В этой связи важным является вопрос импортозамещения, которое, однако, мы будем развивать или сами, или с нашими партнерами. Когда я вижу бумаги по созданию, например, единой компании для сервисного обслуживания, которая должна быть создана и через нее должны пойти все сервисные компании генераторов, то мне кажется, что тут не все так линейно. Например, мы еще до всех санкций создали компанию по сервисному обслуживанию генерирующего оборудования компаний, входящих в ГЭХ. И активно развиваем ее компетенции. У ГЭХ большой кэптивный рынок. Мы понимаем объемы, в том числе сервиса газовых турбин, на 7–10 лет вперед. И на основе этого анализа мы и принимаем решения о развитии той или иной компетенции в нашем ремонтном и сервисном бизнесе.
А когда обсуждается идея создания компании как бы под все решения и весь российский рынок, вряд ли она сумеет привлечь к работе контрагентов. У нас был изначальный подход: для всех новых энергоблоков — типовые решения, типовое оборудование. Эту задачу мы реализовали. Теперь сервис — на каждый тип оборудования своя программа обследований, инспекций, наличие запчастей на складах, график сервисов. Важно отметить, что наше сервисное подразделение — это 100-процентная дочерняя компания ГЭХ. Кроме того, всем поставщикам мы стараемся ставить ключевые условия: номер один — локализация, номер два — цена, номер три — скорость и только тогда начинаем разговаривать.
Но по сервису мы пока в начале пути, а вот по автоматизации мы, как я считаю, уже вышли на мировой уровень. Примерно четыре года назад при принятии решений о строительстве новых энергоблоков встал вопрос об использовании той или иной автоматики на различных элементах оборудования электростанций. Начали разбираться и увидели, что у нас на одной станции иногда по пять-шесть разных производителей автоматики, и мы приняли решение развивать свою автоматику. Проанализировали рынок, посмотрели научно-техническую и производственные базы ряда компаний и приняли решение о создании совместной компании с ГК «Текон». При этом мы не претендовали на управление этой компанией, так как считали менеджмент квалифицированным. Мы сформулировали задачу: вы должны быть ниже по цене и выше по качеству. Проект у нас идет четыре года, я считаю, что наша автоматика будет вполне конкурентна на европейском рынке. Один из крупнейших европейских производителей оборудования на протяжении года пытался договориться с нами о вхождении в уставный капитал «Текона», но не договорились.
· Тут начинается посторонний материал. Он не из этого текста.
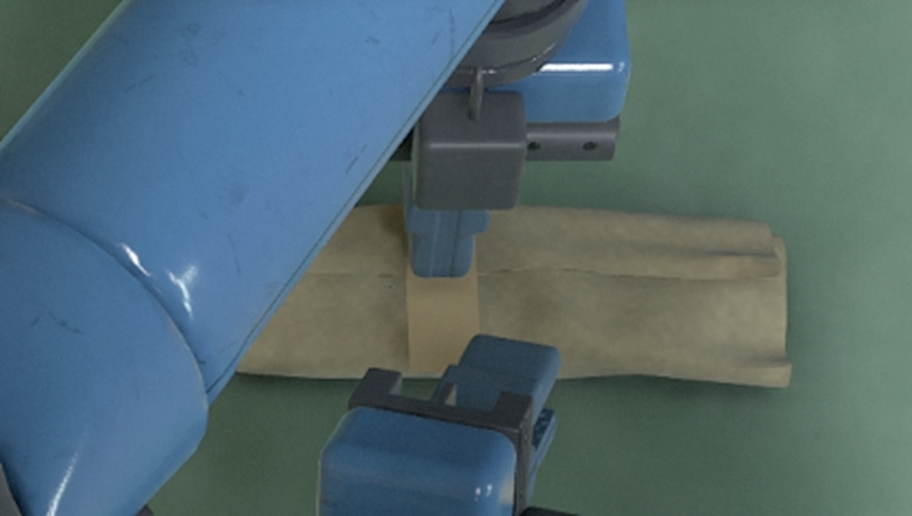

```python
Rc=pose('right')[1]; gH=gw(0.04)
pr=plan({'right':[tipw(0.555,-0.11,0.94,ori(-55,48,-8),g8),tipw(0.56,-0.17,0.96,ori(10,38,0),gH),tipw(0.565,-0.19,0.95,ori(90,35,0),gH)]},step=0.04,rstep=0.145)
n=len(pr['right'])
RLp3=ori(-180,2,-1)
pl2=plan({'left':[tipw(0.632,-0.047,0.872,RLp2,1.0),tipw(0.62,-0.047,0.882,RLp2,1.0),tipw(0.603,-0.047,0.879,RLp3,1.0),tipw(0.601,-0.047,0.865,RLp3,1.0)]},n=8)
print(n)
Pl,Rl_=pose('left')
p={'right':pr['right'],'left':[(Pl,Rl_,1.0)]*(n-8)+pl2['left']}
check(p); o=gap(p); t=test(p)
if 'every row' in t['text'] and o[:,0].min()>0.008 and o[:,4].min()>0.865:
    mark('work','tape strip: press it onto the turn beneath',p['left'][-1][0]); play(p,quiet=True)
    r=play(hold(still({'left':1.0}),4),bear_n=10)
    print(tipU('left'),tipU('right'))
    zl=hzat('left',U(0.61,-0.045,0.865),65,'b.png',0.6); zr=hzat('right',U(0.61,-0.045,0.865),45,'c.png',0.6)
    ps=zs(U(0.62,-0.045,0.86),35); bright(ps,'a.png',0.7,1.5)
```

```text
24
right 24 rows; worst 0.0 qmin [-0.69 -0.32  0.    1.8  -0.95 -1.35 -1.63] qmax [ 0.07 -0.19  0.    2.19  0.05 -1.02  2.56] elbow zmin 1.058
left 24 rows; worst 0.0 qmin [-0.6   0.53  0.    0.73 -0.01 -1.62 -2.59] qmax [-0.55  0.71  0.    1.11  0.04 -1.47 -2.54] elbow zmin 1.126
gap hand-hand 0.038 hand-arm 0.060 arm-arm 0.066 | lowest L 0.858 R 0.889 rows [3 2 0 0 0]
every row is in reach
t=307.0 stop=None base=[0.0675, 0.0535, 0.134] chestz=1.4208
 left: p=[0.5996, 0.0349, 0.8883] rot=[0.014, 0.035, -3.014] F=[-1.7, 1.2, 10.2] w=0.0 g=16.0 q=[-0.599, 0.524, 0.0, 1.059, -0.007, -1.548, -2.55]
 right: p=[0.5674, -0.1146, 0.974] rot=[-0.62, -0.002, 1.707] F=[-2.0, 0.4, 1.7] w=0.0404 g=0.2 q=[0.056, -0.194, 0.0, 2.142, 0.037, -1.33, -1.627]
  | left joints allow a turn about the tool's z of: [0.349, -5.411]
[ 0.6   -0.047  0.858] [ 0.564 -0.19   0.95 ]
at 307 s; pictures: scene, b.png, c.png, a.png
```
Наверное, это к лучшему, как показывают текущие реалии.
— Речь идет о сервисе или о поставках?
— О поставках наших контроллеров на европейские рынки. Сейчас мы также сделали релейно-защитную автоматику, которую раньше закупали преимущественно у американских компаний. У нас еще есть несколько проектов по импортозамещению: мы начинаем делать теплоизоляционные материалы, которые необходимы нам для наших новых энергоблоков ПГУ, а также старых действующих мощностей. Мы компанию для этого проекта создали вместе с МГУ, университет получил большой плюс: у них есть лаборатория, в которой учатся студенты, с ультрасовременной техникой, где мы проверяем все материалы. Мы сделали эту лабораторию, испытали все, что мы покупаем,— часть забраковали, часть оставили,— поставили задачу ученым, они разработали более качественные материалы по сравнению с теплоизоляционными материалами, которые мы покупаем за рубежом и в России. И сейчас мы в Ступино строим завод и сами будем эти материалы производить, покрывая спрос компаний, входящих в ГЭХ. Будем также выходить на конкурсы и других генерирующих компаний, работающих в России. Ту же автоматику у нас покупает, наверное, 60% всей тепловой энергетики России.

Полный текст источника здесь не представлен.